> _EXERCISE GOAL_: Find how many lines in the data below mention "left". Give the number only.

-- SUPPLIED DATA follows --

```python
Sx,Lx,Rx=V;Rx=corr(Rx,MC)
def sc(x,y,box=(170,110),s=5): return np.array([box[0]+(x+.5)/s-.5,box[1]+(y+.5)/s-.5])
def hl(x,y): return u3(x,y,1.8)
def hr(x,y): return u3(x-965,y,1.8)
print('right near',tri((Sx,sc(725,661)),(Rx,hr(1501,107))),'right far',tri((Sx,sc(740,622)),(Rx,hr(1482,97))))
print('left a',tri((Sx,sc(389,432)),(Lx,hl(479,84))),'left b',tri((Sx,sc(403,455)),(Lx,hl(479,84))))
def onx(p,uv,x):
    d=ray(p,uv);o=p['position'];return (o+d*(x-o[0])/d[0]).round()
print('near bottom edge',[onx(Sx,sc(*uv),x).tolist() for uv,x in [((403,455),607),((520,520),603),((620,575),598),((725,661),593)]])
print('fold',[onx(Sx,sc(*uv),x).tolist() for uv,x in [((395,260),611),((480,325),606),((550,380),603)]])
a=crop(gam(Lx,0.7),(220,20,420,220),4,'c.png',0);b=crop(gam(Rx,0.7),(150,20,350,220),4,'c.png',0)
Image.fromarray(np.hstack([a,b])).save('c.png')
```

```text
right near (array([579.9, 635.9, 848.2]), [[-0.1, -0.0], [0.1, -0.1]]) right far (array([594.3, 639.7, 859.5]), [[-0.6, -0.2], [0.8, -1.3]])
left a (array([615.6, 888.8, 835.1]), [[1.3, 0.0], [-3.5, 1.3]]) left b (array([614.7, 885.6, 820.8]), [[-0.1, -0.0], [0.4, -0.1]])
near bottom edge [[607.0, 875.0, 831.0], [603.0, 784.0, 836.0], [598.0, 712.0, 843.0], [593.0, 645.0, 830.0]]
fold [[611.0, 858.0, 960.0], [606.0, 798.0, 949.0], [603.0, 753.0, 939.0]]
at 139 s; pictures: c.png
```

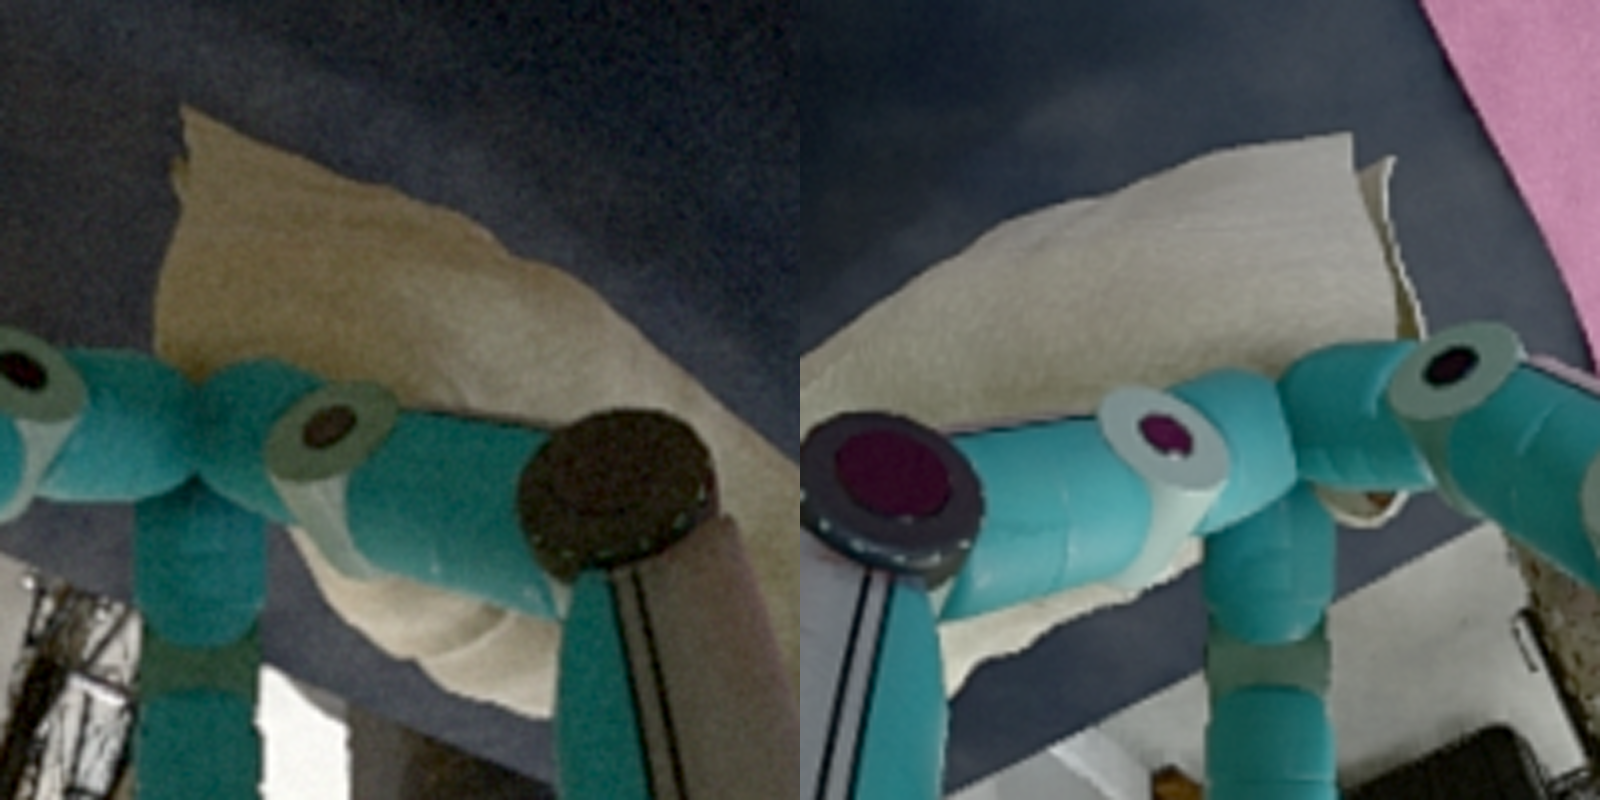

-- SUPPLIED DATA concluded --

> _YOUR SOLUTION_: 2